The derivation of patient-specific HSCs from iPSCs provides great promise in the management of malignant and nonmalignant hematologic diseases when other alternatives are not available (Demirci et al., 2020). Nevertheless, several hurdles remain for consideration, such as HSC development in later stages, identification of key signaling pathways, epigenetic modifications, and the effects of the HSC and iPSC niche on stem cell behavior and function (Demirci et al., 2020).

Conclusion

The human skeletal system is characterized by a complex system of bone marrow compartments, which is essential for human cell formation. These specialized compartments maintain the delicate balance between HSC proliferation, dormancy, and differentiation. To ensure the lifelong support of mature blood and immune cells. These encompass the structural and cellular components of the bone marrow niches, including mesenchymal stem/stromal cells, endothelial cells, osteoblasts, megakaryocytes, macrophages, adipocytes, lymphoid cells, and nerve fibers that regulate hematopoiesis. HSCs are strictly associated with the functions of the niche when the metabolic conditions of HSCs are hypoxic, glycolytic, oxidative phosphorylation, metabolic pathways FAO and autophagy. However, the BM niches may be modified by aging and leukemic transformation, which could impact their ability to accommodate and regulate HSCs.

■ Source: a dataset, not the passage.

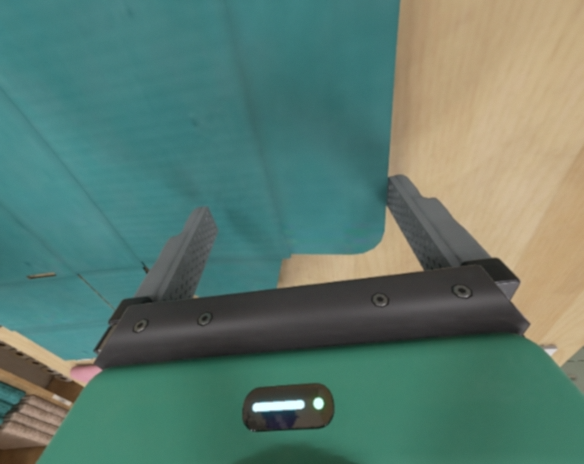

The design of targeted therapeutic interventions to maintain normal hematopoiesis and treat hematological malignancies is contingent upon an understanding of these processes.

Furthermore, the hematological system developmental programming and iPSC’s capacity to generate engraftable hematopoietic stem cells from a renewable source promises future therapeutic utilization, especially when faced with situations where conventional therapy options are limited. Therapy approaches and regenerative medicine may be expanded with this field of study as the details of how HSCs interact with their niche environments begin to be unveiled. This could radically transform the management of hematological diseases and disorders.